Back to Blog
PDF Tools

How to Rotate PDF Pages (Free, Works on Any Device)

PDF-Builder Team·

How to rotate PDF pages (free, works on any device)

You scanned a stack of documents and half the pages came out sideways. Or someone emailed you a PDF where page 3 is upside down. Or you exported from landscape mode and the whole file needs a 90-degree turn.

Rotating PDF pages should be simple. It mostly is, once you know one thing that trips up almost everyone.


"I rotated it but it didn't save"

This is the single most common complaint in forums about PDF rotation. Someone opens their PDF in Adobe Reader, rotates the view, closes the file, reopens it, and the pages are back to their original orientation.

The reason: most PDF viewers distinguish between rotating the view and rotating the page. Rotating the view is temporary. It changes what you see on screen but doesn't modify the file. When you reopen the document, the rotation is gone.

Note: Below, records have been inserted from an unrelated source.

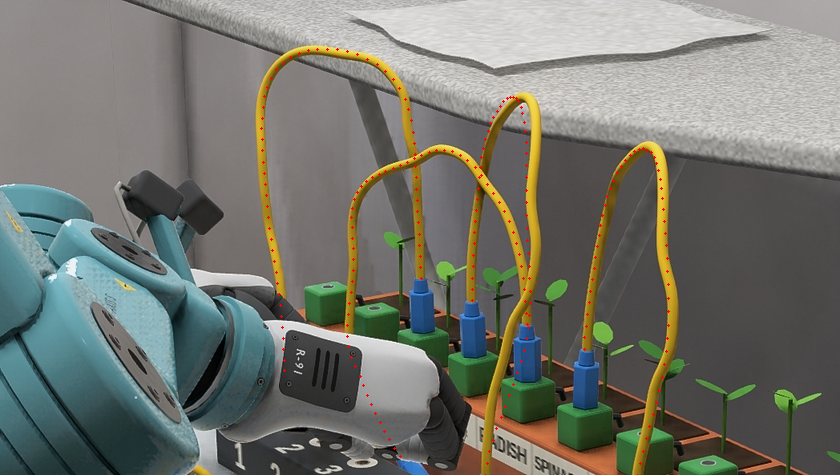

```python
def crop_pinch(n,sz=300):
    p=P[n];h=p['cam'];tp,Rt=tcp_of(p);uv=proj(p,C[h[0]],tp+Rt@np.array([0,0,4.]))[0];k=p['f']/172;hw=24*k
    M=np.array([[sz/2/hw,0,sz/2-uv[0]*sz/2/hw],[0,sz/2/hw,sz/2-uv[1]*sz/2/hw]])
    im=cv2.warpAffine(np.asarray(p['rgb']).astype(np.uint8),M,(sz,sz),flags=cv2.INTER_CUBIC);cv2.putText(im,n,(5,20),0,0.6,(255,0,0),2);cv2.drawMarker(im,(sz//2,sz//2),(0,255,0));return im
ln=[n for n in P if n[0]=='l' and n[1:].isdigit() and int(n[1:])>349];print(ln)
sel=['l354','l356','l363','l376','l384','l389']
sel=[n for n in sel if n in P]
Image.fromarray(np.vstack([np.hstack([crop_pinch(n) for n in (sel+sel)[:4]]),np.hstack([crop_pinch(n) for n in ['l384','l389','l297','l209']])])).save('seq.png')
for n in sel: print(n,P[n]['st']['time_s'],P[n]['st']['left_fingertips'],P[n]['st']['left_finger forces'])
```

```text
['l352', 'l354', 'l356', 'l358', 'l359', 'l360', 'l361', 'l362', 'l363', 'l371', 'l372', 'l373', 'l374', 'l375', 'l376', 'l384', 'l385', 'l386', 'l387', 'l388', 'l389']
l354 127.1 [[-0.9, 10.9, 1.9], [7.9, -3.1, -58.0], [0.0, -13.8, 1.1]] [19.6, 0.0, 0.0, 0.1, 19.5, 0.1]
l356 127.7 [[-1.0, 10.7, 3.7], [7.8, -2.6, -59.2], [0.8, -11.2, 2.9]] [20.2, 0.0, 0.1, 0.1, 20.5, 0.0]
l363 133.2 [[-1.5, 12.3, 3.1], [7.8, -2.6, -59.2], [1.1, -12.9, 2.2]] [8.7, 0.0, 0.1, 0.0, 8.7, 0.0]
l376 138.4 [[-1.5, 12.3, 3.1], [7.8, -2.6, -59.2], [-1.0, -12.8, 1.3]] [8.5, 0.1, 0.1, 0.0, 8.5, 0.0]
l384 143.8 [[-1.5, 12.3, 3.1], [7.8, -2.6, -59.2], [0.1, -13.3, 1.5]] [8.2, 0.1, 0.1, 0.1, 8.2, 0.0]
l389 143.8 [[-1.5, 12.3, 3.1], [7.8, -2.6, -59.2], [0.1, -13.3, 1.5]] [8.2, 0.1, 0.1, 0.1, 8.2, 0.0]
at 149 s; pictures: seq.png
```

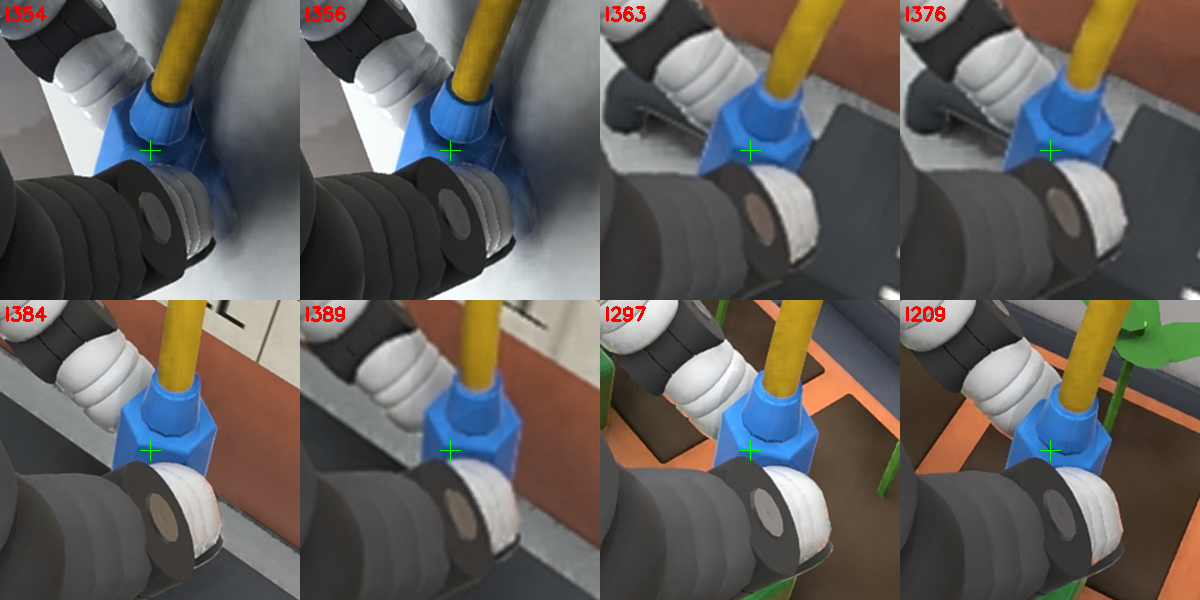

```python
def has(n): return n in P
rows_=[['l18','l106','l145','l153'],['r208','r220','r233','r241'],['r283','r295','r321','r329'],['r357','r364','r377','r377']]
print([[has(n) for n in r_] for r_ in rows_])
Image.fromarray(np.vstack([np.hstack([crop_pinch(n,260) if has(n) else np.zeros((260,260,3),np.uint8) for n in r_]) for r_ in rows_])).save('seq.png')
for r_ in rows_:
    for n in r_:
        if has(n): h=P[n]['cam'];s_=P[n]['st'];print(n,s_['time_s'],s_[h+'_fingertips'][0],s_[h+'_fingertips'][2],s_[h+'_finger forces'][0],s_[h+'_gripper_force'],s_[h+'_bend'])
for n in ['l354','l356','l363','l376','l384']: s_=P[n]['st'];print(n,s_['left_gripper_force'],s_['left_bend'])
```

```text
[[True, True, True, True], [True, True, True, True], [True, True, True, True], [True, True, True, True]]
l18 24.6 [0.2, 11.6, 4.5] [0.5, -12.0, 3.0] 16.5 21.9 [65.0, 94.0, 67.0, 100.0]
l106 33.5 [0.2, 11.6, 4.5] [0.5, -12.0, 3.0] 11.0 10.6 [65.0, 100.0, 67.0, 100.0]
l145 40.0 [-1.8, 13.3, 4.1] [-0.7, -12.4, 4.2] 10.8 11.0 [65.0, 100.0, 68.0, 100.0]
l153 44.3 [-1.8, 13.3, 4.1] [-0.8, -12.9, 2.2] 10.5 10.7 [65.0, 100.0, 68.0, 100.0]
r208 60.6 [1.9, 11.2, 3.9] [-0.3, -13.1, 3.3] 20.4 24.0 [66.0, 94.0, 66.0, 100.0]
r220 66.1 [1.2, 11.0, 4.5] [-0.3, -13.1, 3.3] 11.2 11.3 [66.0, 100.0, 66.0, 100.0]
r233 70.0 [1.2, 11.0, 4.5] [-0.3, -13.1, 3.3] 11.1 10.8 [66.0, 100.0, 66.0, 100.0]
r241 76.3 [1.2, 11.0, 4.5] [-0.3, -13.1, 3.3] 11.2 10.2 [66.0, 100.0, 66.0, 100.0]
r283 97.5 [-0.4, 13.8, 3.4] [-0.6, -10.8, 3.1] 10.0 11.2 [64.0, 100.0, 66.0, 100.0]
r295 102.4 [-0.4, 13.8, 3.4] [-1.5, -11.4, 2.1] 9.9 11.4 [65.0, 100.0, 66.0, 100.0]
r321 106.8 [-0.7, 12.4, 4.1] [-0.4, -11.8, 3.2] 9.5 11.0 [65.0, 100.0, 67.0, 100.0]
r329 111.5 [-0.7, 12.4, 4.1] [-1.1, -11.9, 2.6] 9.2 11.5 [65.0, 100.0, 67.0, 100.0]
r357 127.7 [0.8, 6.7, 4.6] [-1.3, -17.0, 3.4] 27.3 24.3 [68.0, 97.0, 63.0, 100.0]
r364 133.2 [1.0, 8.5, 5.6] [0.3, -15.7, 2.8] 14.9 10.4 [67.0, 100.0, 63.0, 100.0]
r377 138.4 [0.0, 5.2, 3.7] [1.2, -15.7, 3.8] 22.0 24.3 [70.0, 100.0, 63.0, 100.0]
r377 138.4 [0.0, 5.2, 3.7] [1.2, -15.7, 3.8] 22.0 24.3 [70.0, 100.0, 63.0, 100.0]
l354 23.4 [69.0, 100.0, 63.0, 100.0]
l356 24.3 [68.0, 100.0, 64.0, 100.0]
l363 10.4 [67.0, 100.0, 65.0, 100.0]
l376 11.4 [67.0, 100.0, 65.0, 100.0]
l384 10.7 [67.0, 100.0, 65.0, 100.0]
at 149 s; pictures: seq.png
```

To permanently rotate pages, you need a tool that actually modifies the PDF file itself. Adobe Reader doesn't do this. Adobe Acrobat Pro does, but it costs $20/month. The free options below all save the rotation permanently.


Method 1: Online tools

Online tools are the fastest way to rotate PDF pages if your document isn't sensitive. Upload, rotate, download.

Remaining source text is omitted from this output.